For decades I have heard this expression and ones similar to it. I've always considered it to be bullshit.
The fact that the taxpayers have been compelled to spend THEIR tax dolllars to incarcerate some sociopathic bastard does NOT return the situation to status quo ante. If anything, it makes it worse. And even if it didn't, you can't seriously believe, can you, that someone who has, for instance, committed rape, is somehow wonderfully transformed by the experience of incarceration? Do you seriously believe such a person is the moral equivalent of someone who has never raped, or murdered, or manslaughtered, or stolen, or done whatever crime they did to get convicted and sent to prison?
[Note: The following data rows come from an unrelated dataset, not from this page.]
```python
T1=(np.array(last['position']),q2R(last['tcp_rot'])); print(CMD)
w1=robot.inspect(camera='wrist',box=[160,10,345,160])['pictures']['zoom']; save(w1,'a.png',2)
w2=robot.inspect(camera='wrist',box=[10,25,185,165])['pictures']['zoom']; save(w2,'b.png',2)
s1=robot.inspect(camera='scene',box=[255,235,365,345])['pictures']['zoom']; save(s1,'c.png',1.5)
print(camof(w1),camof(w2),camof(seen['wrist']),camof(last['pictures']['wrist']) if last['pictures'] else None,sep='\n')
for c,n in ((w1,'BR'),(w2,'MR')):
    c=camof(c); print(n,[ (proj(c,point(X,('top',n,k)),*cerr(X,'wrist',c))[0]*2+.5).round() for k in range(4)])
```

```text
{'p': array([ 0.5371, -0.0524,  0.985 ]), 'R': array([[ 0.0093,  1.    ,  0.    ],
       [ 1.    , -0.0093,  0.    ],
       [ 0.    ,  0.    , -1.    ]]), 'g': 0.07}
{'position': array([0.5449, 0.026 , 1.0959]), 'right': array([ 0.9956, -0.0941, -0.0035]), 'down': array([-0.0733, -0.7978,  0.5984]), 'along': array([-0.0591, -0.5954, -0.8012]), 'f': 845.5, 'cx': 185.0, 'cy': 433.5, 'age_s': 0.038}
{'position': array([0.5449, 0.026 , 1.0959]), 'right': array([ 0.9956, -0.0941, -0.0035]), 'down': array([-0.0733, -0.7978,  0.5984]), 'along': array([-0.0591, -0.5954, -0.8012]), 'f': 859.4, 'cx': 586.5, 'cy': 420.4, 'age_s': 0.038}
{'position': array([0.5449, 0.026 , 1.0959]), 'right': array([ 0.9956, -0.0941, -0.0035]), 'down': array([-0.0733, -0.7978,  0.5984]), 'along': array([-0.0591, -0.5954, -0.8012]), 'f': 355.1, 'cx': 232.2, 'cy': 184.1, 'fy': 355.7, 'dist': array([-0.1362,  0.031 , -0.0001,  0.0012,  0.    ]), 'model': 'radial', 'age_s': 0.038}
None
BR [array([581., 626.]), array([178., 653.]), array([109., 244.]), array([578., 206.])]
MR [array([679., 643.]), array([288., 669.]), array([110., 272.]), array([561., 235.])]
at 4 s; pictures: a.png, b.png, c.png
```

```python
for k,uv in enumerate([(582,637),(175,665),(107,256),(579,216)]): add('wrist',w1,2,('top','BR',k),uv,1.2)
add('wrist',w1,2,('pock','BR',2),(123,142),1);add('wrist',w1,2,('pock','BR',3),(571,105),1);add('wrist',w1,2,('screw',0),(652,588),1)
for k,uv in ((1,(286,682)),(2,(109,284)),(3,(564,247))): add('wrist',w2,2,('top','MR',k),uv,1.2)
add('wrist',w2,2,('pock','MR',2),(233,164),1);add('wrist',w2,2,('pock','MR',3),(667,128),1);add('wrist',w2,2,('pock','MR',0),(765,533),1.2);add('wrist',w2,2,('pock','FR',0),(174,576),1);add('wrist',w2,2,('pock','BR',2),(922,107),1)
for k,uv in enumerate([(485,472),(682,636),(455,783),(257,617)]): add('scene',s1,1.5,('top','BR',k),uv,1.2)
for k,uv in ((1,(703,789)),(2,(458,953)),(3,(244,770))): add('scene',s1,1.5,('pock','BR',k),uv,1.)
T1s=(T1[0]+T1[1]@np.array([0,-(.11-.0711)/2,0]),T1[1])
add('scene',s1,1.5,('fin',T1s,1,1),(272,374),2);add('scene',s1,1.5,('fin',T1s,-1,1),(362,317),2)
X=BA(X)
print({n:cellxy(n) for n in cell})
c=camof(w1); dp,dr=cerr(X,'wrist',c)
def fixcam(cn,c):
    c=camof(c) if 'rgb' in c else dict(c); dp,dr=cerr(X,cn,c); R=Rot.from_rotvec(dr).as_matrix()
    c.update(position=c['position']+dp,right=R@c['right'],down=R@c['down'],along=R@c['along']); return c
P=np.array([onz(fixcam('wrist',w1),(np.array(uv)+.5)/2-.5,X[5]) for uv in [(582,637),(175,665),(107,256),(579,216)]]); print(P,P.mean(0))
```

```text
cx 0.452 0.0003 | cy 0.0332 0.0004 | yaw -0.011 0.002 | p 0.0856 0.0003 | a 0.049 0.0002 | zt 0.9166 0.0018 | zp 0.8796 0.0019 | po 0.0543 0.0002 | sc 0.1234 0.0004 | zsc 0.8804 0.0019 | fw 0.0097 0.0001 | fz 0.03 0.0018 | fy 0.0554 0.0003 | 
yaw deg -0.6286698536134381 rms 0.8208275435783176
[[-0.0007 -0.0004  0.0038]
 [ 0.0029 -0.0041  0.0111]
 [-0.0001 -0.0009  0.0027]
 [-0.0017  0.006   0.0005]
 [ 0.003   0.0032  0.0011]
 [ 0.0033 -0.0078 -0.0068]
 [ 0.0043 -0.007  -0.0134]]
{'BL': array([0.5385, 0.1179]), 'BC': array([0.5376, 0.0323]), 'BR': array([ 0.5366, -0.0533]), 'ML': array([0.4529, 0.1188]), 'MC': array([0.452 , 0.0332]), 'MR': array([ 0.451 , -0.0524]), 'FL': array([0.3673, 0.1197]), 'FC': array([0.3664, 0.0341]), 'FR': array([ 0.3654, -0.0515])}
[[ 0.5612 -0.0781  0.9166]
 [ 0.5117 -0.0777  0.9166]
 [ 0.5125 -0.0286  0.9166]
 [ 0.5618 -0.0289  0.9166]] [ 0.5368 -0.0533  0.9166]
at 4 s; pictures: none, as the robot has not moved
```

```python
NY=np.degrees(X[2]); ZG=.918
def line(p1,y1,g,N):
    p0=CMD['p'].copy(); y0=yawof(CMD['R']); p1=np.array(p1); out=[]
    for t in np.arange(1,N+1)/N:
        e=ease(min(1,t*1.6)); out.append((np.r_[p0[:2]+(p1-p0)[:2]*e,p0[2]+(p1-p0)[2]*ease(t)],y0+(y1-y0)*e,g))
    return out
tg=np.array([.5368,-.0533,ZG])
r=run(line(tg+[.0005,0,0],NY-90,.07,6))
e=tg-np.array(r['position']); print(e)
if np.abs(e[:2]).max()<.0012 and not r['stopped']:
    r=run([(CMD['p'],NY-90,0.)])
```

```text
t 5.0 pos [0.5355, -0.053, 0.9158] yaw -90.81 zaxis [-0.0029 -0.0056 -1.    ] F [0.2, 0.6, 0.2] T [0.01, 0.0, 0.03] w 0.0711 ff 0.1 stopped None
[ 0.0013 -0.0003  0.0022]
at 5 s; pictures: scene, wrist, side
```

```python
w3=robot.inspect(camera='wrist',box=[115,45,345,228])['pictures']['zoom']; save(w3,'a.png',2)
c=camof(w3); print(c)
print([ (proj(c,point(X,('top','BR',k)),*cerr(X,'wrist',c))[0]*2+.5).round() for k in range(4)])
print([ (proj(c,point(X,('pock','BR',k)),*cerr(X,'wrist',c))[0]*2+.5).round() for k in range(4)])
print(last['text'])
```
Incarcerating such socipaths may stop them from re-offending (although te stats on sex crimes certainly don't indicate that), but mostly it just inflicts yet ANOTHER burden on society - the cost of their incarceration - and there is certainly little enough to suggest that anything about the experience is even therapeutic much less somehow ennobling.
We should spare no effort in seeing that only the guilty are convicted, but once convicted these sociopaths should be warehoused as cheaply as possible.
Thank you for mentioning the real fact that truly innocent people are convicted all the time, even if indirectly--it's just the spectacular mistakes that get all the headline news. And I'm glad to see you admit that happens, even indirectly. What I don't see in your posting is what do we, as a society, do to help make those wrongly imprisoned people whole again, especially if they've been incarcerated for a few years???
Murder: OK, if it's a crime of passion, but on the other hand, do I want to walk the halls with someone who found it possible to reduce another human being to a slab of meat?
Theft: Anything in my office is vulnerable.
Rape: Second most-likely-to-repeat crime after theft. 15% of rape victims commit suicide within 24 months because they can't live with the nightmares and the flashbacks. Nope, can't see it.
And so on. The problem is the punishment as much as the crime: prison doesn't rehabilitate. It's as likely to be training ground as anything else, but the people who want prisons to punish are building better criminals.
For another take on this issue, try the book "Running the Books" about an inmate who ran a prison library and soon figured out who was going to do OK outside, and who wasn't. Simply by how they treated the library.